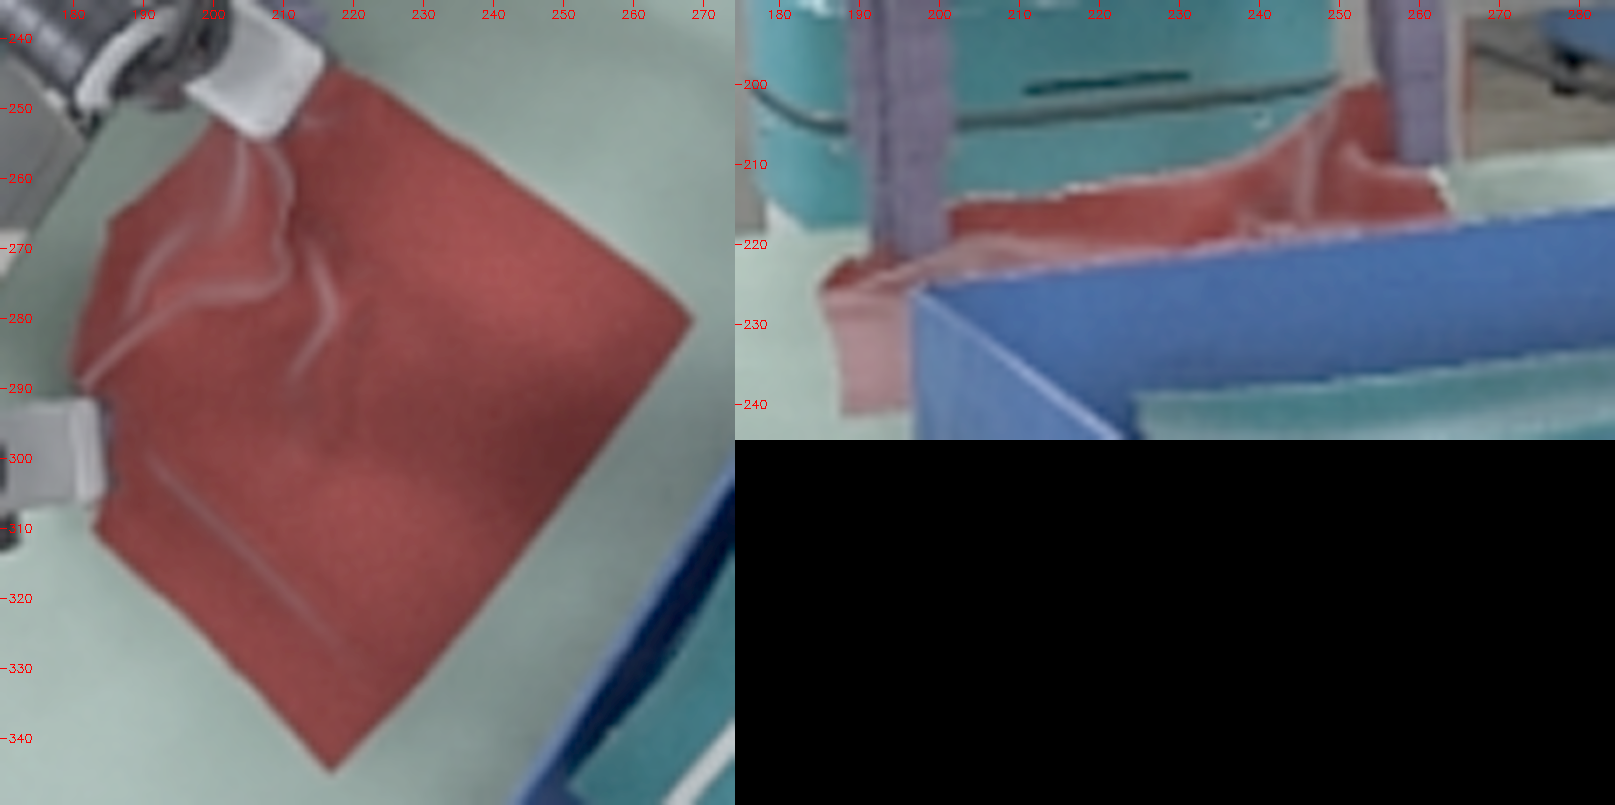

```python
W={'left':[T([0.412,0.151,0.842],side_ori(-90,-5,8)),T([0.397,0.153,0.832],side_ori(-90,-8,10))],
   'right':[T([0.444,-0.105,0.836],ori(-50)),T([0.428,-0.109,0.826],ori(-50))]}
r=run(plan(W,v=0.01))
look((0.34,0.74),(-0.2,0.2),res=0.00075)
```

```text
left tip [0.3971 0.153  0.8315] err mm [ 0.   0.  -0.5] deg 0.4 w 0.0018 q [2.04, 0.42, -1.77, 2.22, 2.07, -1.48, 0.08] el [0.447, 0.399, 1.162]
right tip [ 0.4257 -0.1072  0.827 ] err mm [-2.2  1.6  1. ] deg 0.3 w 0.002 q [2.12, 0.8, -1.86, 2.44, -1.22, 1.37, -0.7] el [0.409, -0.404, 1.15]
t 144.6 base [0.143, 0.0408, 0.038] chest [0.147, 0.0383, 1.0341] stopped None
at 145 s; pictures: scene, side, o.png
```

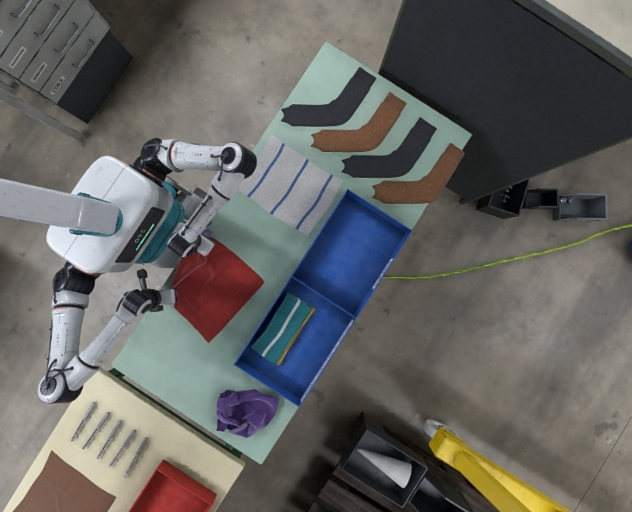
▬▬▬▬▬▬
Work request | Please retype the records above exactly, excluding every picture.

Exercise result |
```python
W={'left':[T([0.412,0.151,0.842],side_ori(-90,-5,8)),T([0.397,0.153,0.832],side_ori(-90,-8,10))],
   'right':[T([0.444,-0.105,0.836],ori(-50)),T([0.428,-0.109,0.826],ori(-50))]}
r=run(plan(W,v=0.01))
look((0.34,0.74),(-0.2,0.2),res=0.00075)
```

```text
left tip [0.3971 0.153  0.8315] err mm [ 0.   0.  -0.5] deg 0.4 w 0.0018 q [2.04, 0.42, -1.77, 2.22, 2.07, -1.48, 0.08] el [0.447, 0.399, 1.162]
right tip [ 0.4257 -0.1072  0.827 ] err mm [-2.2  1.6  1. ] deg 0.3 w 0.002 q [2.12, 0.8, -1.86, 2.44, -1.22, 1.37, -0.7] el [0.409, -0.404, 1.15]
t 144.6 base [0.143, 0.0408, 0.038] chest [0.147, 0.0383, 1.0341] stopped None
at 145 s; pictures: scene, side, o.png
```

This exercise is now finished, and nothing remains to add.